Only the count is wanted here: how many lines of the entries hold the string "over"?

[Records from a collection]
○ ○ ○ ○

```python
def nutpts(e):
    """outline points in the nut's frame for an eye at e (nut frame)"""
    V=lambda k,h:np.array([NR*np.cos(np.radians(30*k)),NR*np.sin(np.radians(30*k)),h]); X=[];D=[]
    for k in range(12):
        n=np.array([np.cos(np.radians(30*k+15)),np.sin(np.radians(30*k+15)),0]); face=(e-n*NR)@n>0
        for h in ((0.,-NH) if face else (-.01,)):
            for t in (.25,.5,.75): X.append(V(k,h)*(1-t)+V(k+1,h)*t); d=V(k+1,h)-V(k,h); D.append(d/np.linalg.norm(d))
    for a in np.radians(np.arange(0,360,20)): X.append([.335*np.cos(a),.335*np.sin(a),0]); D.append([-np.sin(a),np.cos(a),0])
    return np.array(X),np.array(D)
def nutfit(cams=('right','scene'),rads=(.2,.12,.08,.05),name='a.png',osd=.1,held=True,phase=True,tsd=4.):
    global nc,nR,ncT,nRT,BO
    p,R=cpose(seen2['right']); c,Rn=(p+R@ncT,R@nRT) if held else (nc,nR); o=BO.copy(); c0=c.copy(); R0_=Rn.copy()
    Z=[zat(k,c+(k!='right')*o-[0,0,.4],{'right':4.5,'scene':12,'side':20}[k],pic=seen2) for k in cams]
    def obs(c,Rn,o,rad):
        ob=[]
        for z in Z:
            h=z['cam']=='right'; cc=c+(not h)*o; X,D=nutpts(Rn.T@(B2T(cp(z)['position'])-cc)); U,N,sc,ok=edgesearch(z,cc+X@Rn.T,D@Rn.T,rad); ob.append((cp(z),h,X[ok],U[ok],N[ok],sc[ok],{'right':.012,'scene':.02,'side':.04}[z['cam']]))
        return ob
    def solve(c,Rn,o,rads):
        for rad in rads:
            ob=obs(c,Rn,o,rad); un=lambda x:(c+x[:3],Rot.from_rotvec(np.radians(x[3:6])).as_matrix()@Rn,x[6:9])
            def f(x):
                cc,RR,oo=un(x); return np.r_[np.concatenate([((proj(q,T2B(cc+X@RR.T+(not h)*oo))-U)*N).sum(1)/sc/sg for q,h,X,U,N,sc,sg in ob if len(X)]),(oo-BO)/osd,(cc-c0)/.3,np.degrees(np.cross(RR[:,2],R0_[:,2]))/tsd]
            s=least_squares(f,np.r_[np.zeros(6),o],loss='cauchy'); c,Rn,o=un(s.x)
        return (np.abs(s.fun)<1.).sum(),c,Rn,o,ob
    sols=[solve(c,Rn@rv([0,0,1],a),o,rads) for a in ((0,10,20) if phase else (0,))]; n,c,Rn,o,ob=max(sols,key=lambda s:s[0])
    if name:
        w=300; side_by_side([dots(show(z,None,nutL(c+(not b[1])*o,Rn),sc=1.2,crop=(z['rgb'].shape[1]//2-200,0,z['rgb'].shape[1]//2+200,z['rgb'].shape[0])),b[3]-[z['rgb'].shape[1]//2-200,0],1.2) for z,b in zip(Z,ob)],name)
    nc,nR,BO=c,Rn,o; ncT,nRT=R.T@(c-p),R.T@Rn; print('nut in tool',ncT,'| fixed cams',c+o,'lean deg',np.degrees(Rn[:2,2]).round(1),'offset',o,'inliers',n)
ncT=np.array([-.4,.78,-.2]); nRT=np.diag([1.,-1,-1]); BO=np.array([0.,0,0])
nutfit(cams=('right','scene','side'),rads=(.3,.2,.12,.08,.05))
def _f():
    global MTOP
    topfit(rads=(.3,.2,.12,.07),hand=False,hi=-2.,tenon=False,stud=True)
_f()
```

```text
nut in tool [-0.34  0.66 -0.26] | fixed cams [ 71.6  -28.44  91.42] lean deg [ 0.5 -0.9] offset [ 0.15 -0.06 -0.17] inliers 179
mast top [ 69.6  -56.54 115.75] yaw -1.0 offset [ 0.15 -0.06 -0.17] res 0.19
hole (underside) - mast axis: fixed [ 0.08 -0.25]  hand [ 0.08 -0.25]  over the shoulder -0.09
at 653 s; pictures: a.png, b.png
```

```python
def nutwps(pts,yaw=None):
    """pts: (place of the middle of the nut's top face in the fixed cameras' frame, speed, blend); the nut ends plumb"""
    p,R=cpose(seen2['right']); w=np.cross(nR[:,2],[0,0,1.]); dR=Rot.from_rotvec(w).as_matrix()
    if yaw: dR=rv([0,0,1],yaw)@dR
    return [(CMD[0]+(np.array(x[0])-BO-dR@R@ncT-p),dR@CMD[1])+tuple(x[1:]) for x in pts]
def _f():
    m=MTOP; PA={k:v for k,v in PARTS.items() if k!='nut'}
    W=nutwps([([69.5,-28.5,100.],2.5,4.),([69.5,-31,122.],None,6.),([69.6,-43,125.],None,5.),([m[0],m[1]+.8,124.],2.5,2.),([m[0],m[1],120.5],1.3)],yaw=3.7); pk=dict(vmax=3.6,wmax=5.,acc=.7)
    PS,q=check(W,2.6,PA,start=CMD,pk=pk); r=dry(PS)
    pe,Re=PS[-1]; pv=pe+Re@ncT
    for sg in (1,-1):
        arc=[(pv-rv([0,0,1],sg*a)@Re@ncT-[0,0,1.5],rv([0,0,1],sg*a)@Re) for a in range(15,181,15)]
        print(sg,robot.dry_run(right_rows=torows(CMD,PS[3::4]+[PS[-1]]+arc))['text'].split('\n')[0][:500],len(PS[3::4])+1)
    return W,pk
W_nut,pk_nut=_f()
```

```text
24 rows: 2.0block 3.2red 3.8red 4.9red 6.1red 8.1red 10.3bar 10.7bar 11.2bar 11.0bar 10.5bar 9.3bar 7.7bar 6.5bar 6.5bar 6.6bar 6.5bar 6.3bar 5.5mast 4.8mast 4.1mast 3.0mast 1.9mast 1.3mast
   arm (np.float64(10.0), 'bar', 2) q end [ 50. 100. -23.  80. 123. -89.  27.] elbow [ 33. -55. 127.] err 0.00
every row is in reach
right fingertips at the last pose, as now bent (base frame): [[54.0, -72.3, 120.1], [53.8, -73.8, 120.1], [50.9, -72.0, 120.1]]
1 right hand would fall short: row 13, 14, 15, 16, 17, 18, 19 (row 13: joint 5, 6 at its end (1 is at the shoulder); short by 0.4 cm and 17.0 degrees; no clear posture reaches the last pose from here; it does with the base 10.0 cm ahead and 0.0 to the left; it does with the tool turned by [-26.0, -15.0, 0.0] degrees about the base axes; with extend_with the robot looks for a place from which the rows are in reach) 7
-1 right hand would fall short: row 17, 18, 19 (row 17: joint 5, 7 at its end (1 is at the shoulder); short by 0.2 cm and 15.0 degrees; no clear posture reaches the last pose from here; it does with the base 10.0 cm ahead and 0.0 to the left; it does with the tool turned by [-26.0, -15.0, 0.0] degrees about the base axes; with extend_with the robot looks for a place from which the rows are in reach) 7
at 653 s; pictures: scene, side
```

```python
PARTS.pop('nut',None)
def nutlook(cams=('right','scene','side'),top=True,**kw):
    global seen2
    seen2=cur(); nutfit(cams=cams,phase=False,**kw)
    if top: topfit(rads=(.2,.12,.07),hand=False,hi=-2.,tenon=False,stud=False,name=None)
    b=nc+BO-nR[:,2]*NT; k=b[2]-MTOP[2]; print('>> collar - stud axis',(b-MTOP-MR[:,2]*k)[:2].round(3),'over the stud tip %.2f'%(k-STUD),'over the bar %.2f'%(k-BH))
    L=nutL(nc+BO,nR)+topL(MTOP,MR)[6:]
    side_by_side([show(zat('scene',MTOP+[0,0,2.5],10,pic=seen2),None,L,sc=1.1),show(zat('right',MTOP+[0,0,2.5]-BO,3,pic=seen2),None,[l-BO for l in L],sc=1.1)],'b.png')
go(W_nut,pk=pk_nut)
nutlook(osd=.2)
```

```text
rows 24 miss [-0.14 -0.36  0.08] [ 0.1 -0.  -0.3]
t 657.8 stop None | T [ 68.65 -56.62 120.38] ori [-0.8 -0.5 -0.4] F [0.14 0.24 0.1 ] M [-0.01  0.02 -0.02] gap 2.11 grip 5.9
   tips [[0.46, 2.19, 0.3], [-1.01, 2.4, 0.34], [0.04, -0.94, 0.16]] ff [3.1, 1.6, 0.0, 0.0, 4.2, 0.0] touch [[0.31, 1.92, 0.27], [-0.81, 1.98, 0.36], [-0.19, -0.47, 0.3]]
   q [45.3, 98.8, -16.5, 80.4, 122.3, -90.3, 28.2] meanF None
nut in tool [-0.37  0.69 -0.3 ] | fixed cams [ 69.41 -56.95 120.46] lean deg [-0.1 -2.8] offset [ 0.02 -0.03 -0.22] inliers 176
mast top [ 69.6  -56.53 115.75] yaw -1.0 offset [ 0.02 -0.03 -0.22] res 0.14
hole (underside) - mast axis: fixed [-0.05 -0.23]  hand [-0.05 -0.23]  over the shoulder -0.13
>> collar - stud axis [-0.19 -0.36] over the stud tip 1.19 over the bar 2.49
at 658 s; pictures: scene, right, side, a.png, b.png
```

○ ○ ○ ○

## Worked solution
4